Мать Игоря Владимировича Ковалева не знала подробностей, но общая картина вырисовывалась довольно ясно. Антонио Бенетти был военнослужащим итальянской армии, которая во Второй мировой воевала в союзе с двумя другими странами оси «Рим – Берлин – Токио» – Германией и Японией. Итальянский дуче Бенито Муссолини, выполняя волю фюрера Третьего рейха Адольфа Гитлера, направлял свои войска в пламя бушевавшего в Европе пожара войны. Где, как, когда и кем был захвачен в плен то ли рядовой солдат, то ли офицер Антонио Бенетти, Светлана Ивановна не знала, а знала она лишь то, что осенью сорок пятого года военнопленный итальянец вместе с другими своими соотечественниками и солдатами вермахта восстанавливал то, что было разрушено захватчиками, на юге Советского Союза. Там и встретился он со своей будущей женой – бабушкой Игоря Владимировича Ковалева по отцу.

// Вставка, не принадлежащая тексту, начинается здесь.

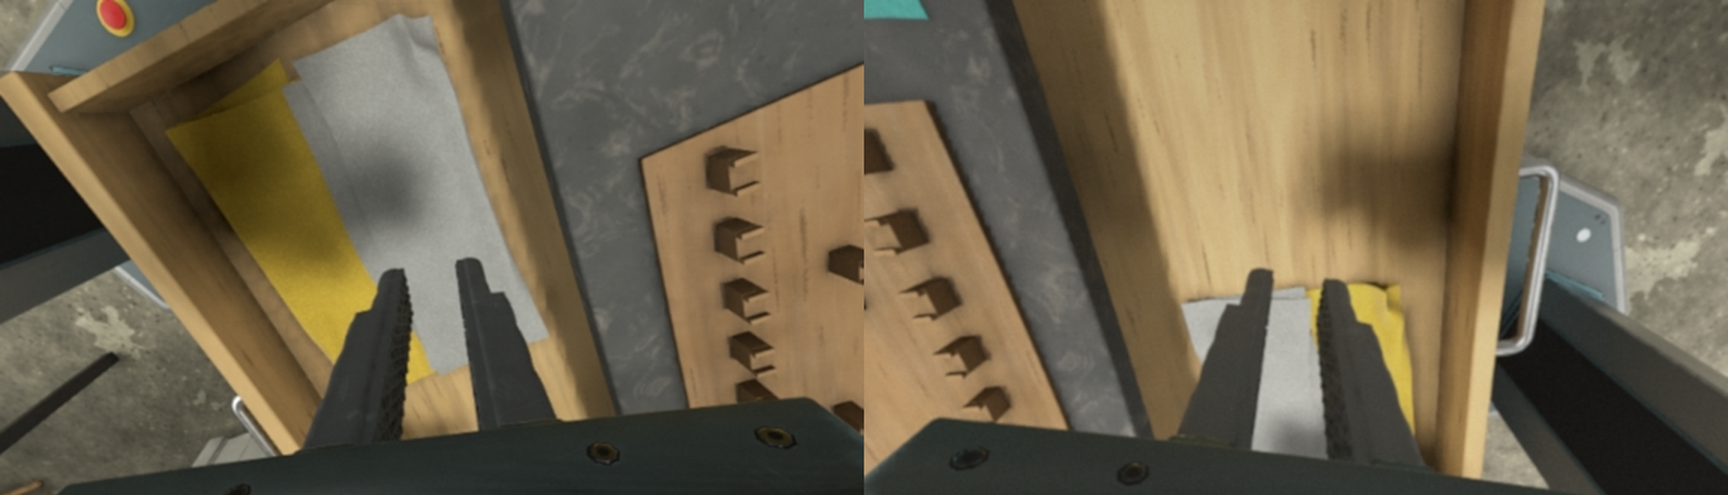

Неизвестно было Светлане Ивановне и то, почему, когда это стало возможным, Антонио Бенетти не вернулся на родину. То ли не к кому было ему возвращаться, то ли он боялся репрессий – ведь уже покончено было с дуче и его режимом, и в Италии набирали силу коммунисты… а может быть, не захотела ехать в далекую капиталистическую страну его русская жена – да и кто отпустил бы ее из СССР в те годы?.. Как бы там ни было, Антонио Бенетти стал гражданином Советского Союза и работал на заводе «Красный Октябрь», который сам же и помогал поднимать из руин – мимо темных, с пыльными стеклами корпусов этого завода каждый день проезжал по дороге в клинику доктор Самопалов. Здесь, в этом городе, в конце сорок седьмого и родился у молодой четы сын Владимир – отец Демиурга-Ковалева.